Neiman groups philosophers into two camps: Those who really want to explain evil by incorporating it into a larger scheme, and those who insist on the ultimate irreducibility — and ultimately unspeakability — of evil. In the former camp: Leibniz and Pope, famously parodied by Voltaire’s Candide: “It’s all for the best in this, the best of all possible worlds.” Also, Hegel, who wrought ever-more elaborate and rococo superstructures of thought in order to show how evil was, in fact, part of the overall Master Plan.
On the other side, Neiman puts thinkers such as Voltaire, de Sade, and Hume, who look at the existence of evil in the world and conclude that either God does not exist, or he’s impotent — or else human reason is itself inadequate to understand the coexistence of God and evil in the universe. Ultimately this thread finds its way to Nietzsche and Freud, who direct substantial firepower towards the notions of God, providence, and Reason.
This is a pressing issue. Neiman ranges over four hundred years of philosophy with clarity and confidence, and her book is persuasive in its argument that evil stands at the center of these philosophers’ thoughts.
In the final section, Neiman considers at length how Auschwitz stands as the ultimate emblem of evil for our time, and what that might mean. How are we to understand a world in which Auschwitz exists? In which dozens, hundreds of Auschwitzes exist? Thinkers such as Derrida (which Neiman does not address) argue for the unspeakability of evil. Some things cannot be spoken; even to name them is to miss their significance: to tame the monsters.

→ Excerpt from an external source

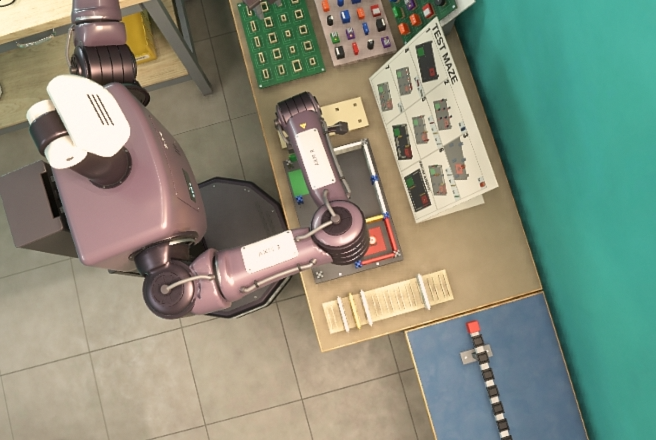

But still. Isn’t that the point? If we can name our monsters, understand them, tame them — sure, they may not be monsters anymore. Isn’t that what we should be trying to do, even if the effort may not succeed?
Neiman, to her great credit, maintains this tension — between the desire to understand evil and the imperative to take it seriously — throughout the book, and makes it seem significant even to a modern audience, for whom questions of Providence are no longer particularly relevant. But just because God is out of the picture doesn’t mean the problem of evil goes away, as September 11, 2001 showed so clearly. In fact, this creates a new problem: How do you define, and identify, and address evil, without recourse to a divine standpoint?
Neiman, Susan. Evil in Modern Thought: An Alternative History of Philosophy. Princeton Univ. Press, 2002. 358pp.